O presidente da Argentina, Javier Milei, começa o governo dando um péssimo exemplo à sociedade: a revogação de uma lei que proíbe o nepotismo. Tudo para saldar uma dívida de gratidão com a irmã, Karina Milei, premiada com a Secretaria-Geral da Presidência por ter sido uma das mentoras da campanha do ultralibertário. A medida, imoral, vai na contramão de um líder que se moldou com a proposta (utópica, para muitos especialistas) de promover uma ruptura com a casta política. O nepotismo tem sido usado, a torto e a direito, pela classe política, inclusive no Brasil. Muitos são os engravatados que veem a carreira pública como a oportunidade de beneficiar os próprios familiares. Aliás, a política deveria fechar as portas para o carreirismo. Deveria estar calcada no bem-estar social, no desenvolvimento e no progresso da sociedade, no combate à miséria.

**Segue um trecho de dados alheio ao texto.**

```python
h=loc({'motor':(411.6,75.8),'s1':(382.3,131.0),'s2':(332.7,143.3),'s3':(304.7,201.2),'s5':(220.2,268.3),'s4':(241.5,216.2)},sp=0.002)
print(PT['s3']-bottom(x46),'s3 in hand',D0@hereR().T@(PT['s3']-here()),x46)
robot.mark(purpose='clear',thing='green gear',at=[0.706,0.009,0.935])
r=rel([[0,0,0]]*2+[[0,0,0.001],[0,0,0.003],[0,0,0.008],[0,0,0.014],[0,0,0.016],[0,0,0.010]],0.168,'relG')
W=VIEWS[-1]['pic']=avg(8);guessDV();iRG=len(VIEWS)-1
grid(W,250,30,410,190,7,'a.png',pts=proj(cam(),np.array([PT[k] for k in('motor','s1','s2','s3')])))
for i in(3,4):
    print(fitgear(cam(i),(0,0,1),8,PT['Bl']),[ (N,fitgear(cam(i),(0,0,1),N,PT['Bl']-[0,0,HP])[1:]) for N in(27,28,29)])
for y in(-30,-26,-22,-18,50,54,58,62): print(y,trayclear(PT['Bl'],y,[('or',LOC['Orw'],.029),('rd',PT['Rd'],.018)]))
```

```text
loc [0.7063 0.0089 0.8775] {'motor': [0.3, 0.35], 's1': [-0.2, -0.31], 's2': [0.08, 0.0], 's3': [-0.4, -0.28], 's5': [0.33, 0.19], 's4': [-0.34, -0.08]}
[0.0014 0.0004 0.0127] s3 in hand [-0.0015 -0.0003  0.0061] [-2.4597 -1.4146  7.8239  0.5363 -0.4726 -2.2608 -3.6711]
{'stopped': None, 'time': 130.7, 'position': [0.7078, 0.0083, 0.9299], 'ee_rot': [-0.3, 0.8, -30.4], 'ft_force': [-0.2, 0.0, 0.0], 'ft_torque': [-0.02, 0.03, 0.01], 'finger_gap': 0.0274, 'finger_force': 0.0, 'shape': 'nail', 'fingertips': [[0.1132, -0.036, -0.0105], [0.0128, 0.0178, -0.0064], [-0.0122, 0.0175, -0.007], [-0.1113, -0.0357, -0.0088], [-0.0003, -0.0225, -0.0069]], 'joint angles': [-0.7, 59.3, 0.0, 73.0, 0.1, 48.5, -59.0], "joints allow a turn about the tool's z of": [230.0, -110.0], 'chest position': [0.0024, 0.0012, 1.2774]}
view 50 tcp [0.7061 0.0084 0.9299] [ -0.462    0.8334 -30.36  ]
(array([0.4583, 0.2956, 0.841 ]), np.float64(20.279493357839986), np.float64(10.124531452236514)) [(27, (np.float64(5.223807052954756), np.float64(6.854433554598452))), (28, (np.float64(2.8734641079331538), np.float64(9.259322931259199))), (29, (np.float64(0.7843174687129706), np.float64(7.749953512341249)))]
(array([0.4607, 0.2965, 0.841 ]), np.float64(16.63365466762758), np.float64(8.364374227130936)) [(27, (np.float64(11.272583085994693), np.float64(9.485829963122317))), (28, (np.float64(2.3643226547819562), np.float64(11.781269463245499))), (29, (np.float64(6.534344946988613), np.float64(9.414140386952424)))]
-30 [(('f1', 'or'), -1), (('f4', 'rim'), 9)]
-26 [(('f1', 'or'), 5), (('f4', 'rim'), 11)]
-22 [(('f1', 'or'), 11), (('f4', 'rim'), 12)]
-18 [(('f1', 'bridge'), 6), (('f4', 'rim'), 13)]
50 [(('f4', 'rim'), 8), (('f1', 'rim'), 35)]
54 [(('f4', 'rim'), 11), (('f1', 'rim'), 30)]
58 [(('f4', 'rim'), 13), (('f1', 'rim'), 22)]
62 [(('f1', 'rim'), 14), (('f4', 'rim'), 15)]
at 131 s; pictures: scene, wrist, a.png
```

Os argentinos esperam que Milei seja uma tábua de salvação para as mazelas econômicas de uma nação afundada em dívidas, em inflação e em pobreza. Mas o ex-roqueiro de cabelos de estética rupturista e caretas bizarras não pode fazer mágica, nem executar seus planos de governo se não tiver governabilidade. Milei está praticamente sozinho na tarefa de tirar a Argentina de um atoleiro. Conta com o apoio de apenas sete dos 72 senadores e 39 dos 257 deputados. Os seguidores do peronismo, corrente política atacada de modo intestinal por ele durante a campanha e o discurso de posse, serão maioria absoluta no Congresso e oposição feroz aos projetos de lei mais polêmicos.
Assim como um ex-presidente brasileiro, Milei se traveste de um messianismo absurdo. Escolhe o comunismo como inimigo estratégico, mas se esquece de dizer aos seus séquitos que esse modelo econômico ruiu com a Cortina de Ferro. Adota passagens bíblicas, meio que para justificar sua retórica, e ignora o caráter laico do Estado, que deveria ser premissa sagrada. Entusiasta do armamentismo, parece não enxergar o fato de que, quanto mais armas em circulação, maiores as possibilidades de elas caírem nas mãos de criminosos.
O inimigo da casta política que propõe acabar com o Banco Central, dolarizar a economia, legalizar a venda de órgãos humanos, entre outras presepadas, precisa abandonar suas propostas mais extremas e o discurso virulento, se quiser realmente governar. Caso contrário, entrará para a história como o presidente que lançou a Argentina no precipício e ampliou ainda mais o fosso da pobreza. Começar com o apego à ética e à moralidade na política seria um bom exemplo.